石原「SANSAIを作った時、GOOOOOOODのメンバーさんが“材料を練り練り”する作業をすごく楽しんで取り組んでくれていたというフィードバックをいただいてました。その情報が私の中にもストックされていて、練る・混ぜる作業をぜひ取り入れたいなと思ってたんです。そこにぴったりハマったのがお香でした」
津野田ゴムの強みは、ものづくりの要である“型”を創り出せること。ゴム製品・加工のプロであると同時に、型さえあればゴム以外にもさまざまな素材に活かせます。
お香はまさに、香料の粉を混ぜてこねる作業を伴うものでした。

石原「それと、人の脳でにおいと記憶を司る部分が近いこともあって、香りを嗅げば思い出がよみがえる“プルースト効果”というものがあります。これって、旅と親和性が高いんじゃないかなと思って。お香は以前から作りたくて、あたためておいたアイデアでした」
長与町といえば、みかん。香料を配合し、柑橘系を思わせる爽やかな香りを再現したお香があれば、長与町のまちの香りをお土産品として出せるのでは。
石原さんはすぐに津野田さんと構想を共有し、ものの1週間で試作が完成。「爆速でしたね(笑)」と笑いあう雰囲気が、チームワークの良さを物語ります。
制作メンバーの中で、“旅先で思い出の香りを持ち帰る”という商品のコンセプト像が立ち上がりました。
やわらかさでとがる! 長与町のものづくり会社・津野田ゴム
津野田ゴムの強みである“型”。
これをもう一歩だけ具体的にいうと、デジタルデータの活用ができること、3Dプリンタで試作品が作れること、そして豊富な型の研究をしていることが背景にあります。

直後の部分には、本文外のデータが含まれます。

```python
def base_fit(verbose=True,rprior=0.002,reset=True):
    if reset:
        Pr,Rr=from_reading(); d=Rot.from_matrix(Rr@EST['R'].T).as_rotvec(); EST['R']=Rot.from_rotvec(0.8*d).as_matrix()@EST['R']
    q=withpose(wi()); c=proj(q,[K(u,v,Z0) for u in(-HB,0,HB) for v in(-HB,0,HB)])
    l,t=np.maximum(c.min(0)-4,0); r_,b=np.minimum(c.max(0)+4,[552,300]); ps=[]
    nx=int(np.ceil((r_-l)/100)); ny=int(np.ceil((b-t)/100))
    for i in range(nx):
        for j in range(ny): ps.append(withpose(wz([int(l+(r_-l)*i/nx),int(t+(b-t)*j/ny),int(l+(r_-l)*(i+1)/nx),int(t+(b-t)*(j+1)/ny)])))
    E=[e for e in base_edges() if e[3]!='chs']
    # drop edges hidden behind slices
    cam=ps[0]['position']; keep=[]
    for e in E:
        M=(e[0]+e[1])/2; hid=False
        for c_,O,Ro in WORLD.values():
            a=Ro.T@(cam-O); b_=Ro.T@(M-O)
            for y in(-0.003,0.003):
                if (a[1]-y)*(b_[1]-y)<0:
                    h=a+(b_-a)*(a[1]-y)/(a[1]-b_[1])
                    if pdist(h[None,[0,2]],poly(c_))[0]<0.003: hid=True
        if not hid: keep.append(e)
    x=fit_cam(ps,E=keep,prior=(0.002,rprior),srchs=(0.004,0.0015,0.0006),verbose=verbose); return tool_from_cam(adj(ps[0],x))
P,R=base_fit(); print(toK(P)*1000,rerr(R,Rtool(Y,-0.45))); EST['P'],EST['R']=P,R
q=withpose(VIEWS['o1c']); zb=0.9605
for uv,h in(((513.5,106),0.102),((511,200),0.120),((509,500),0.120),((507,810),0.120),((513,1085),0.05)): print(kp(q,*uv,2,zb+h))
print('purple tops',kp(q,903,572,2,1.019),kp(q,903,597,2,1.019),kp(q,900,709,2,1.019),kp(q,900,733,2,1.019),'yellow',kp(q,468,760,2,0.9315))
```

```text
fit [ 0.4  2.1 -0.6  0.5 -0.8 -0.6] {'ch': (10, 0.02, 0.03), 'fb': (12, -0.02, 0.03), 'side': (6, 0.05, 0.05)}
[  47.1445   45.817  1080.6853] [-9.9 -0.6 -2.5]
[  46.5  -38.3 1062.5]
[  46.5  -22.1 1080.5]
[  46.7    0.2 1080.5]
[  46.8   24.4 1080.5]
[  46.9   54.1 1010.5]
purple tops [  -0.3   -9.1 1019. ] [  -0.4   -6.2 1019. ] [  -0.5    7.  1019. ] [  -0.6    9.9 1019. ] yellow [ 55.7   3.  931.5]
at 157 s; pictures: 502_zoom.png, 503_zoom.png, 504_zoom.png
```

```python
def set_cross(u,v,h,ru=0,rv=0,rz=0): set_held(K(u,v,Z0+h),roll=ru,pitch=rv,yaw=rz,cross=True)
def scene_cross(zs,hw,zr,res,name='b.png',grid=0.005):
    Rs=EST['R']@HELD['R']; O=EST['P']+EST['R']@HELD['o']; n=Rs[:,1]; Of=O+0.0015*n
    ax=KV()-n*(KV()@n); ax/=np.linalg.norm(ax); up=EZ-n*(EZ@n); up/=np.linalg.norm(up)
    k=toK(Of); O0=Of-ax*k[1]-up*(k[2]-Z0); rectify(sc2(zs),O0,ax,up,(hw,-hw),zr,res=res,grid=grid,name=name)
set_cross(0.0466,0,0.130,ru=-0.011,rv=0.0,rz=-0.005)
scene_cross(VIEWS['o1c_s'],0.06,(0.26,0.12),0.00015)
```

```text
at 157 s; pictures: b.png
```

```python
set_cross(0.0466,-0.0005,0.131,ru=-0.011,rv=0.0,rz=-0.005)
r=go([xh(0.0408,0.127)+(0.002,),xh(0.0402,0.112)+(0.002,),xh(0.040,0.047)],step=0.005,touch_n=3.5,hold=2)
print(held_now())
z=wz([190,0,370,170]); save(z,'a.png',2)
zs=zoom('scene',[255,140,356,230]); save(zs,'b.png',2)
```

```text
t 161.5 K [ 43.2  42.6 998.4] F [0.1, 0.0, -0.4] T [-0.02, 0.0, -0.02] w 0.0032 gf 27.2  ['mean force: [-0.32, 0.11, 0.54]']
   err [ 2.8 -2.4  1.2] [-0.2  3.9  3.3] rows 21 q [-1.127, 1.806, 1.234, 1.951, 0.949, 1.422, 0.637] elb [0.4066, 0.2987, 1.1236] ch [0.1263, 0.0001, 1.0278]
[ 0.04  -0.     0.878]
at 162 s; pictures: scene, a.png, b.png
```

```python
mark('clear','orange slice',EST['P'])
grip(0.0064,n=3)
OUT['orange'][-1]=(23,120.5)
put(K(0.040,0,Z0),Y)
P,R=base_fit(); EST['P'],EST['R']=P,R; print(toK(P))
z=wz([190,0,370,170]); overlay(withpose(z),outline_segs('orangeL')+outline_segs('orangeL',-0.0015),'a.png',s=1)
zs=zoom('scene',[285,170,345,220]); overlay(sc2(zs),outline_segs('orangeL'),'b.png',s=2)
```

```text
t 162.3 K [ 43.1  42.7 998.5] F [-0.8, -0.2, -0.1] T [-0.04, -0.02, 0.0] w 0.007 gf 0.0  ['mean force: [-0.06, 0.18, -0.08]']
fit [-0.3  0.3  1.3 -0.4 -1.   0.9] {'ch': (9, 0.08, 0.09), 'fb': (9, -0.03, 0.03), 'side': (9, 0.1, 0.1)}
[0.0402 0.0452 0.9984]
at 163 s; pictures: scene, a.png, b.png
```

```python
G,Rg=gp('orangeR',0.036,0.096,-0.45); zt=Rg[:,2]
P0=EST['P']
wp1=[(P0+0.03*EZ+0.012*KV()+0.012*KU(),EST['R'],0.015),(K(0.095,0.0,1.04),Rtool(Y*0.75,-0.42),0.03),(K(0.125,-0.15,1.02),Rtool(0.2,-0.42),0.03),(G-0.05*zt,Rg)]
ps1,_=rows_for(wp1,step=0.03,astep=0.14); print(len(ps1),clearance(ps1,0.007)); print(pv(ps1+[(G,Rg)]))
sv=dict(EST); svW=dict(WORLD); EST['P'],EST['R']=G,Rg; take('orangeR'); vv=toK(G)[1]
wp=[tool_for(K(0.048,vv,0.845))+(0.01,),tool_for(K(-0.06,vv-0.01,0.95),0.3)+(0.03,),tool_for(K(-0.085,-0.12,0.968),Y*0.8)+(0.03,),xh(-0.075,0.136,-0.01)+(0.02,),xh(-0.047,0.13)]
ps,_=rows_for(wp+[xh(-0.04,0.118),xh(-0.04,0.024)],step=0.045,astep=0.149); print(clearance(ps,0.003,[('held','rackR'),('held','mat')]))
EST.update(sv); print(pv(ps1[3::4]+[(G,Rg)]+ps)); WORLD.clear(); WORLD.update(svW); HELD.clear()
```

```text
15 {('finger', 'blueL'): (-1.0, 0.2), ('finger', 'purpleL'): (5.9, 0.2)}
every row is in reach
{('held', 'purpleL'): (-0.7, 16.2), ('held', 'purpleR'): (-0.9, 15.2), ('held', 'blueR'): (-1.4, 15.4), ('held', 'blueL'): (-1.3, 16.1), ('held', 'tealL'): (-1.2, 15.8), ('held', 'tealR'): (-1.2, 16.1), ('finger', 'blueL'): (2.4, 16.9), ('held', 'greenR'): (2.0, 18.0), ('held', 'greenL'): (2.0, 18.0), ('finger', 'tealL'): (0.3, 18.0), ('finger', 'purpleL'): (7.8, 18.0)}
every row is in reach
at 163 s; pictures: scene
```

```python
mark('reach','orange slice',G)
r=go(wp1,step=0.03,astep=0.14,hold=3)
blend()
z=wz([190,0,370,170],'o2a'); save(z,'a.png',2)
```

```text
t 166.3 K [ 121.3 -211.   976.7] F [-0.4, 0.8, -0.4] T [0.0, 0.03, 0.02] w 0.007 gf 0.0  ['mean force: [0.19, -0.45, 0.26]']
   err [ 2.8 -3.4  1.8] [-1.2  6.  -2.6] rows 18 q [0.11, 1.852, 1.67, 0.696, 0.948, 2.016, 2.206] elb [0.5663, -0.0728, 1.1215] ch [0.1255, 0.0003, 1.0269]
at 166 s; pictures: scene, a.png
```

というわけで、行ってみました! 津野田ゴムの製作ルームへ!
ー津野田さん、そもそもどうして型の研究をするんですか?
津野田「Instagramのネタのためですね(笑)。通常は、クライアントからの注文をOEM(他社のブランドの商品をオーダーメイドで作ること)で請け負っています。だから、その実績を世に出すことはできないので、毎日いろんなものを遊び感覚で作ってSNSにアップしているんです」

投稿欄を見てみると、長崎の魚、板チョコ、将棋の駒……? クスッと笑える、だけど作り込みが細かいハイクオリティな小物が毎日のように上がっています。
開発ルームの3Dプリンタでこのたびの立体データを出力し、そこへ流し込んだシリコンが固まると型になっていきます。空気が入らないように仕上げは手作業で。
何度も微調整を繰り返し、原型の数はどんどん増えていきました。




「実際の業務の方では、毎日バラバラのものを250件は作ってます」と話す津野田さん。津野田ゴムは工場で同じ規格のものを製造し続ける企業ではなく、まさにゴムのようにやわらかく変幻自在に対応しながら製品を生み出し続ける企業なのです。
石原「『何でもやってみよう!』と面白がって取り組む姿勢と、それがちゃんと物体という結果になって現れるのはすごいことです。今日失敗したとしても、次に繋がる学びは絶対にあるからっていう気持ちが伝わってきますよね。あと、失敗もSNSのネタになるというか(笑)」
日々の業務からSNSにアップされる自由研究まで、現場がクリエイティブな探究心に満ちた津野田ゴム。オーダーメイドを基本とする会社の気質があるからこそ、速くプロトタイプを作って、さまざまな状況に柔軟に対応し続けます。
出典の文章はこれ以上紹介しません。